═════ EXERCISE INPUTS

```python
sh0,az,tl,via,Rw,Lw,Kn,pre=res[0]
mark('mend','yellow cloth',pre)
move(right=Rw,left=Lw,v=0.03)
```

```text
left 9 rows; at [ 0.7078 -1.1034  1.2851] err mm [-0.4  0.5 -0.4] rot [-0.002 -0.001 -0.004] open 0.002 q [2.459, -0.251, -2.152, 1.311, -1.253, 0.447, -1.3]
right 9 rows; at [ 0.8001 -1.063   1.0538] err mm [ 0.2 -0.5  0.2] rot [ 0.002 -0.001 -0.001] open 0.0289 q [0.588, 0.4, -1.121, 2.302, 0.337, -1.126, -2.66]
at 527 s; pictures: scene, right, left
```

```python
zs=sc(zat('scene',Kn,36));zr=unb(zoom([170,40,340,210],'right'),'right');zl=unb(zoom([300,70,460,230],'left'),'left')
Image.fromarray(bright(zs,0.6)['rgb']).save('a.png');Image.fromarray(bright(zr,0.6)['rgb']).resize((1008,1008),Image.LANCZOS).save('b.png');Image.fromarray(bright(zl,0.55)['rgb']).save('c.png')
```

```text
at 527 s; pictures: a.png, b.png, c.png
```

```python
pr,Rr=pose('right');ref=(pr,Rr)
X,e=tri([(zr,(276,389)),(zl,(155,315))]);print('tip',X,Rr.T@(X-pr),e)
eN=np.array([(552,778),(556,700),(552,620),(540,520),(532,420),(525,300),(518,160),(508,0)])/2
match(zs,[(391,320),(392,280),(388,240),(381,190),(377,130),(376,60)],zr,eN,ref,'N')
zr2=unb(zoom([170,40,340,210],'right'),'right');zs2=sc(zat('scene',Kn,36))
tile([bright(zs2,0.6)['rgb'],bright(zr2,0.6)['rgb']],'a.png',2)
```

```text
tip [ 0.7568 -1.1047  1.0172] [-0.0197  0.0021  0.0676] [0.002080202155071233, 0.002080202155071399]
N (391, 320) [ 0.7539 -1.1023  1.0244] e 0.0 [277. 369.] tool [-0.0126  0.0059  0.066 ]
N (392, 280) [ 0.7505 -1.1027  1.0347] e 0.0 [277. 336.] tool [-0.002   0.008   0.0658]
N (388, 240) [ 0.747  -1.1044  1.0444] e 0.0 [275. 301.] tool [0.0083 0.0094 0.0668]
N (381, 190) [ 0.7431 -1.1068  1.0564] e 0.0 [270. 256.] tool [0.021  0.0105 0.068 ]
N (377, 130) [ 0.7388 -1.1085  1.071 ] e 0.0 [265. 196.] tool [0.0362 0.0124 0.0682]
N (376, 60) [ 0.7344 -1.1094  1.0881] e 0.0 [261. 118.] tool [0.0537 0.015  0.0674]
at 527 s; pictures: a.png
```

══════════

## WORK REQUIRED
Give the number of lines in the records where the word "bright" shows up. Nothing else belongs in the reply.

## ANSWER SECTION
2